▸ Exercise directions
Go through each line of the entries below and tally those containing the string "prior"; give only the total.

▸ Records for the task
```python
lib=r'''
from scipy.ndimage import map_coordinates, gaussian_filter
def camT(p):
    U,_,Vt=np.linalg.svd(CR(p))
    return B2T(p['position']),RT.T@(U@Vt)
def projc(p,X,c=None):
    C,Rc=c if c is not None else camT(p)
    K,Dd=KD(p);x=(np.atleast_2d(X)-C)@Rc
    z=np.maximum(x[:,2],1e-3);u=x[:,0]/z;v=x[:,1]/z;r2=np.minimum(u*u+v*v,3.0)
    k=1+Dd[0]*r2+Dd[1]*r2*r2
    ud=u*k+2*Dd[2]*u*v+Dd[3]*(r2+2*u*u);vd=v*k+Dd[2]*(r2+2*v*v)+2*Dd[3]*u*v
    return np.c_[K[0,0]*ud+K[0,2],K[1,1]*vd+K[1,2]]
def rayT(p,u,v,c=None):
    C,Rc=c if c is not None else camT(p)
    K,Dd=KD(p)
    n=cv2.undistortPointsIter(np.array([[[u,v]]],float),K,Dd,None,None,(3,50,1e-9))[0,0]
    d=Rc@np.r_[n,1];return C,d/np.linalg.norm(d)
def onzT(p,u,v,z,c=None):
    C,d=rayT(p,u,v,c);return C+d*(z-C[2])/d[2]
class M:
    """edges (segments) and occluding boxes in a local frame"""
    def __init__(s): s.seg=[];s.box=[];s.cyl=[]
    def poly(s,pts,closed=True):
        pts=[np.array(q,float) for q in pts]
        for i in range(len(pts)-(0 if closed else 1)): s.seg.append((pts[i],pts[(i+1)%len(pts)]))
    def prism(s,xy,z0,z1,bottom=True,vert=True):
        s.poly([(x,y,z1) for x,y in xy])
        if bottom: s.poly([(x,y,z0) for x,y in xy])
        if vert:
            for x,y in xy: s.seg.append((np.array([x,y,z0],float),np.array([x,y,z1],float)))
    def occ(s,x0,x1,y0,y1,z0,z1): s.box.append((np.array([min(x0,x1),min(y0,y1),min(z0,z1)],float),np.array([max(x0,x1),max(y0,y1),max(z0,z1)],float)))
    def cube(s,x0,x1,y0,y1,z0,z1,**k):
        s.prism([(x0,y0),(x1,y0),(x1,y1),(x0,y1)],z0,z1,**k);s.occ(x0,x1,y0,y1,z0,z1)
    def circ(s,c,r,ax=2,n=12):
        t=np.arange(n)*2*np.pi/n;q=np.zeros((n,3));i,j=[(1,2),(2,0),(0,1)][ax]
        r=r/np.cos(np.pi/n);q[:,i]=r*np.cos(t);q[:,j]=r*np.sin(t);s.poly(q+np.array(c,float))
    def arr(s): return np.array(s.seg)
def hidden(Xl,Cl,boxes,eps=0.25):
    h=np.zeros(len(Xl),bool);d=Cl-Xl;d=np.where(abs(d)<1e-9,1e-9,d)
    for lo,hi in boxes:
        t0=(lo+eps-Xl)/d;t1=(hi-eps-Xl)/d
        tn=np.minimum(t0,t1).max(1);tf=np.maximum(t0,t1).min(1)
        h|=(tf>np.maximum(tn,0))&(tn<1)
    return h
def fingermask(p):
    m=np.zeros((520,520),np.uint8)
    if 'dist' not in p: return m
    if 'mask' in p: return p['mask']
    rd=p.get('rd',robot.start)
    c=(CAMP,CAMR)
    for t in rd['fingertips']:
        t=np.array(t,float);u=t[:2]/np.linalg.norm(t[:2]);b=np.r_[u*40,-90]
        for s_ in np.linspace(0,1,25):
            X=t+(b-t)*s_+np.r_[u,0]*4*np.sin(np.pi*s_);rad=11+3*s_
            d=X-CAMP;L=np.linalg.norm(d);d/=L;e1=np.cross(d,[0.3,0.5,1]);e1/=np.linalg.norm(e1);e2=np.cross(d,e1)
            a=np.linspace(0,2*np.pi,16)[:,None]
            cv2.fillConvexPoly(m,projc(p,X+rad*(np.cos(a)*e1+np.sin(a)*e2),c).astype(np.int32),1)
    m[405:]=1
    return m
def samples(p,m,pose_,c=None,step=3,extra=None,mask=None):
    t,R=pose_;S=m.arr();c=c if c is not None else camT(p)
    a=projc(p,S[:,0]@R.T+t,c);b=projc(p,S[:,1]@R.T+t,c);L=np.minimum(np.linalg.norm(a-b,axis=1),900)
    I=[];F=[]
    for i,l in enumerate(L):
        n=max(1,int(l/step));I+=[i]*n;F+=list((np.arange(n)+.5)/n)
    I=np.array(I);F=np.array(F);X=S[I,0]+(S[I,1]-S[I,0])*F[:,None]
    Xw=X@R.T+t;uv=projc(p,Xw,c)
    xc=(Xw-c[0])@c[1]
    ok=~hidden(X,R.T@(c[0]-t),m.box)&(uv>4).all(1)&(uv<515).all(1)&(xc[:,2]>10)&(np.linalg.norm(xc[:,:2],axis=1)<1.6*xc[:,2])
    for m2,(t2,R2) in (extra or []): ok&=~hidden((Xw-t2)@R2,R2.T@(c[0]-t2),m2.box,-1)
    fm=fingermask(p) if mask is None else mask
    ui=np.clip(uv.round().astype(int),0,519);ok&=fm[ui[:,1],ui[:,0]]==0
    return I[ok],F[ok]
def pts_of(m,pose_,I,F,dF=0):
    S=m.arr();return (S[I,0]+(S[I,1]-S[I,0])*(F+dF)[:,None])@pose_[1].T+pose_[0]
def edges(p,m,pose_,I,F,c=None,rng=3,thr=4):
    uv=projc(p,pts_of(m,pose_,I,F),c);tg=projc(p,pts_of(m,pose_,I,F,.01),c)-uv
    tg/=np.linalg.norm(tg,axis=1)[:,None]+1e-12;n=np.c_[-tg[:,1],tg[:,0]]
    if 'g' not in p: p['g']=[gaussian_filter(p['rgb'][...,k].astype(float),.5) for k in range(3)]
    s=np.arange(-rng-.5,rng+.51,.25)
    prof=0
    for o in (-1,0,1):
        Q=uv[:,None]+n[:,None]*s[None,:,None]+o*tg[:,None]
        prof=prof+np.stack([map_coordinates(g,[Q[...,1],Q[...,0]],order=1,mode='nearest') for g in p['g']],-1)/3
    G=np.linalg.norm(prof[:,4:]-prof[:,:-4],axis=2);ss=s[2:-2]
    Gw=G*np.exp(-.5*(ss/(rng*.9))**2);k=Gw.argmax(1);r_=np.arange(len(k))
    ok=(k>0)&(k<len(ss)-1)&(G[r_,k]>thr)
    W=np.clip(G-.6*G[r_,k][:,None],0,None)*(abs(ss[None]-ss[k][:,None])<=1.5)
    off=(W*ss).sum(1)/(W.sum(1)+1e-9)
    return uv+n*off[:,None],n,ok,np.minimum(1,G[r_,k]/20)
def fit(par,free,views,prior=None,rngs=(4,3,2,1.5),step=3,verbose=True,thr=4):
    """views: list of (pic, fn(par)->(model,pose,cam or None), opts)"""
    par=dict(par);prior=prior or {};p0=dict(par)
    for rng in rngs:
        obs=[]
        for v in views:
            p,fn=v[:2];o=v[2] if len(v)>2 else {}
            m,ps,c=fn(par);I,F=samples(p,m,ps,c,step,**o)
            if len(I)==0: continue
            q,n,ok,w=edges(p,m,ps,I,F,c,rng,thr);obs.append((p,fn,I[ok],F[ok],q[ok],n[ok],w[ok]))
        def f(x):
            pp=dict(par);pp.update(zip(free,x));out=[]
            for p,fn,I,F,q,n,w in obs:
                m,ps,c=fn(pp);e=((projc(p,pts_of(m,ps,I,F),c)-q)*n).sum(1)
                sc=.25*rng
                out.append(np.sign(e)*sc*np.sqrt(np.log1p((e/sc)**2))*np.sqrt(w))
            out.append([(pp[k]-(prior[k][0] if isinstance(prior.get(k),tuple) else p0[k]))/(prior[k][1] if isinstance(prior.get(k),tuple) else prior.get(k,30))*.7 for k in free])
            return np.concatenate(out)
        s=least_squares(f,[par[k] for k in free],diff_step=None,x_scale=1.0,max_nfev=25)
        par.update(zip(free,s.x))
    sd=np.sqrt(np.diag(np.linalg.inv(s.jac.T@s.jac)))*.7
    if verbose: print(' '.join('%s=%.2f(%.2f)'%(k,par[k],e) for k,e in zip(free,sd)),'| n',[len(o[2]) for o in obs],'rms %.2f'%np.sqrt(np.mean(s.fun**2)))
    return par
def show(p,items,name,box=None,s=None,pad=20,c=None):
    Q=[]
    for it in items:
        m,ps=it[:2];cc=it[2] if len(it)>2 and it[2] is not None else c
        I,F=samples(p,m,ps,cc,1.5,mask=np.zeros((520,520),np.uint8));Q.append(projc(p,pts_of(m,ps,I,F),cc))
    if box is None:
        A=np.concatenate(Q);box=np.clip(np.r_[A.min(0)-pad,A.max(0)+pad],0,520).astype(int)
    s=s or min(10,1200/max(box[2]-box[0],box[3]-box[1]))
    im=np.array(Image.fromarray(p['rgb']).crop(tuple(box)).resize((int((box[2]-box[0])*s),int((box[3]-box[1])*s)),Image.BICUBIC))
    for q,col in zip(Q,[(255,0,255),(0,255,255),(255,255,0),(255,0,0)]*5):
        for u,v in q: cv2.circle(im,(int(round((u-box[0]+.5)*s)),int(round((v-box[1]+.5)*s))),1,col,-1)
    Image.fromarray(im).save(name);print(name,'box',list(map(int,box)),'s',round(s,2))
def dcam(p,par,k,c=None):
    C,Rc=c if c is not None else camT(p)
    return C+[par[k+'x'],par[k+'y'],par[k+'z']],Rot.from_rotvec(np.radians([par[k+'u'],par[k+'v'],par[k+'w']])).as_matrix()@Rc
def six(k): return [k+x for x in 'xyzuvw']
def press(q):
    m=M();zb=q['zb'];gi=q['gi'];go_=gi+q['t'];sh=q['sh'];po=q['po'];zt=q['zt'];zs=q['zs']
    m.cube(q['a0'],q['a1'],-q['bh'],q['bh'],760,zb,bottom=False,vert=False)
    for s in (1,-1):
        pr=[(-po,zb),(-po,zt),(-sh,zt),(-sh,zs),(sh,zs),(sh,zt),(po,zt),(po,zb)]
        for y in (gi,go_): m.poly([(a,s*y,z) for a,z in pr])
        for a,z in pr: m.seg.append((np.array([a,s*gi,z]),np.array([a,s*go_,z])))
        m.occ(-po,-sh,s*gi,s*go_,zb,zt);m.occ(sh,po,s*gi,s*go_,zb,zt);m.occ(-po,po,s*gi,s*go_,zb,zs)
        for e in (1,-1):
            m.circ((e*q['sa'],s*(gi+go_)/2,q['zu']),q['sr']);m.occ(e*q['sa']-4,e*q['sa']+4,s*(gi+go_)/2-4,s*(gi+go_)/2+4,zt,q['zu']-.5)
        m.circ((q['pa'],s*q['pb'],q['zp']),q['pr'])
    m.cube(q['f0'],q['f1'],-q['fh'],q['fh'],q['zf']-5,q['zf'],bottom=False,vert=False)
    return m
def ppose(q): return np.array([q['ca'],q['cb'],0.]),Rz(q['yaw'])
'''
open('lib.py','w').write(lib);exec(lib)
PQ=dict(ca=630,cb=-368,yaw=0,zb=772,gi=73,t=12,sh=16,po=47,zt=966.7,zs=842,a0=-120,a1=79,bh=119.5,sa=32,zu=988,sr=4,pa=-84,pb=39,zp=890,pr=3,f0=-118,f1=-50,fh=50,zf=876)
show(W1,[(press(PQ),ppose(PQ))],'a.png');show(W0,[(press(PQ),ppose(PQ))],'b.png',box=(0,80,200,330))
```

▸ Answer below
3